İki kişi hapishane parmaklıklarından dışarı bakıyor; biri çamurları ve küt duvarları görüyor yalnızca, öteki yıldızları. Sürekli duvarlara toslamak ve çamurlara batmak istemiyorsak eğer, biz de yaşamımızın aydınlık ve dönüştürücü yönlerini, gökleri, yıldızları, çiçekleri görmeye çalışmalıyız ara sıra. İçimizin konuşkan ve daima umudu dillendiren kuşuna kulak vermeliyiz. İçinde yaşadığımız, kötülüklerinden arınmaya çalıştığımız bu dünyada gövdemizi esir almaya çalışsalar da zihnimiz ve yüreğimiz hep özgür olmalı, dört duvar arasına sıkışmamalı hiçbir zaman. Zira en büyük zindan, zihinlerde ve yüreklerde oluşan zindandır. Teslimiyet ve gönüllü kölelik ise, en çirkin yenilgi biçimidir!
* * *
Yaşadığımız ülkede ve hatta dünya genelinde yaşam şartları öyle zorlaşmış, öyle baskıcı ve yorucu bir mekanizma oluşmuş ki, insanın zaruri/tabii ihtiyaçlarını karşılaması bile artık büyük çabalar, fedakârlıklar istiyor. İnsan onuru, katı ve çok yönlü bir abluka altında. Cereyan eden olayların, gelişme ve yapılanmaların gezegen çapında kendini göstermesi, kitle iletişim araçlarının çok yaygın ve sinsi bir şekilde dünyayı çevrelemesi, zulmün çeşitlilik göstererek artması, çok boyutlu bir problemler yumağını karşımıza çıkarmakta.
Bu durum ister istemez bireysel ve toplumsal bir bıkkınlığa, ürkekliğe yol açıyor, İlgi alanları, bakış açıları sürekli savruluyor, köreliyor insanın. Halkına yabancı kalan, halkıyla didişen bir rejim, çocukları birdenbire büyütüp yaşlandıran acılar, emperyalizmin değişik görünümler altındaki baskısı, sindirilip depolitize edilmiş insanlar... Zor fakat güzel olan da her şeye karşın bu ablukaya direnebilmek!
* * *
Tepkisiziz. Eleştirmekten, hakkını aramaya kalktığında dahi okkanın altına gitmekten korkan insanların ne yazık ki çoğunlukta olduğu bir toplumda yaşıyoruz. Az ve bilinçsiz okuyoruz. Okuduklarımızı kafamızda nereye oturtacağımızı, onlardan nasıl yararlı ve üretken sonuçlara ulaşabileceğimizi yeterince bilmiyoruz. Dünyayı, dünyadaki gelişmeleri takip etmekten daha önce, bu işi nasıl ve hangi ölçütlere dayanarak yapacağımızı müşterek bir bilinç eşliğinde gündemleştirmiyoruz. Az seviyoruz, az sorguluyoruz, az yaşıyoruz. Dayanışmada, yardımlaşmada, hareket alanımızı genişletmede yetersiz kalıyoruz.

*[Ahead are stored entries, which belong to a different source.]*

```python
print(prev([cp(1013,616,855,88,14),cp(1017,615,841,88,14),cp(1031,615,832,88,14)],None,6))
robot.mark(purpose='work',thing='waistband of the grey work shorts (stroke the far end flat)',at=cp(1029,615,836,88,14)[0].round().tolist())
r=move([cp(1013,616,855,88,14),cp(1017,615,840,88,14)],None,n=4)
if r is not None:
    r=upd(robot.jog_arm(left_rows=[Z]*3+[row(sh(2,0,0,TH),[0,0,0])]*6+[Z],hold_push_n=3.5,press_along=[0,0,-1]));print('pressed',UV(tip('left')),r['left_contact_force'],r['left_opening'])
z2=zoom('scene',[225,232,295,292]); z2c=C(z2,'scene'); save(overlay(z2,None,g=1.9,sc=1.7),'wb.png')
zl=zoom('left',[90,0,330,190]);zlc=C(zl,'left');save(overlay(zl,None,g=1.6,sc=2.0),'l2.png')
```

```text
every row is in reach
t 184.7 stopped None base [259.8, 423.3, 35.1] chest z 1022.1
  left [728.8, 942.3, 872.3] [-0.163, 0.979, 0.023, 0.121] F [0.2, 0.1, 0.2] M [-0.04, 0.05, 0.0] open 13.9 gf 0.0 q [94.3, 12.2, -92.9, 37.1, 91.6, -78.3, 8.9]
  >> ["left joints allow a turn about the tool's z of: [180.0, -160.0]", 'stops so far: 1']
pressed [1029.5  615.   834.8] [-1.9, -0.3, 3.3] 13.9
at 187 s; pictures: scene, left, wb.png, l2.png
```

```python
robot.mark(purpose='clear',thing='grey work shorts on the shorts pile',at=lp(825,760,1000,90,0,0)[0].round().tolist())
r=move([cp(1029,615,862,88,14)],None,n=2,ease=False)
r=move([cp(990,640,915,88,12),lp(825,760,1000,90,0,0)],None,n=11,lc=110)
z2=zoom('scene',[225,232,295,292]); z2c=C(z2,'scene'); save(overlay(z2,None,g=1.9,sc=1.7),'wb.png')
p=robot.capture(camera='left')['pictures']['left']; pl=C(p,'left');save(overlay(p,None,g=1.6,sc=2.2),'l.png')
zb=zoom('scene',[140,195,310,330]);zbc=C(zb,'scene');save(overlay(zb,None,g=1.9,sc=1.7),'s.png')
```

Halbuki insanları bayraklardan çok sevmedikçe, kötülüğün şerli ıslığı azalmayacak ve iyiliğin münbit evini onarmak mümkün olmayacaktır. Uyuyanların, unutanların, umutsuzların saflarına kolayca katılıvermek; yolumuza tüneyen bir engerek yahut sırtımızı gözleyen bir tüfek gibi bizi her gün tedirginlik ve korku çukurunda boğmak isteyen, o kara, kirli duyguya, o murdar mekanizmaya güç katacaktır sadece.
* * *
Durum ne kadar kötü,iç karartıcı olsa da yılgınlık, suskunluk yok! Kendimize, inancımıza, amaçlarımıza, dahası her şeye karşın insana güvenmeliyiz. Zorbalıklar, baskılar, katliamlar, çaresizlikler, ihanetler hep olacaktır. Dünya çatırdıyor, perdeler sürekli açılıp kapanıyor. İdeolojisinin kullanışlılığına, süreğenliğine güvenmeyen her anlayış; günübirlik çözümlerde, ayrıntılarda boğulacak, kendi ayakları üstünde durabilmesi her geçen gün zorlaşacak, muhalif oluşumların üstüne gerektiğinde acımasız bir şekilde yürüyecektir. Biz net ve anlaşılır bir şekilde, çabalarımızı ileri sürelim. Sabır ustası Nuh Nebi gibi kendi mütevazı fakat kalıcı, sevimli gemimizi inşa etmeye, yolumuzun üstündeki onca devasa engele karşın "selâm"ı yaygınlaştırmaya çalışalım. Aktif, duyarlı ve üretken olalım; kendimiz kuralım saatimizi. Adalete ve kurtuluşa olan çağrımızı ve bir gün ucundan kıyısından tutacak birilerinin çıkacağı inancıyla özedönüş çığlığımızı yineleyelim.
Unutmayalım ki, güneş yükseldikçe gölgeler kısalacaktır!..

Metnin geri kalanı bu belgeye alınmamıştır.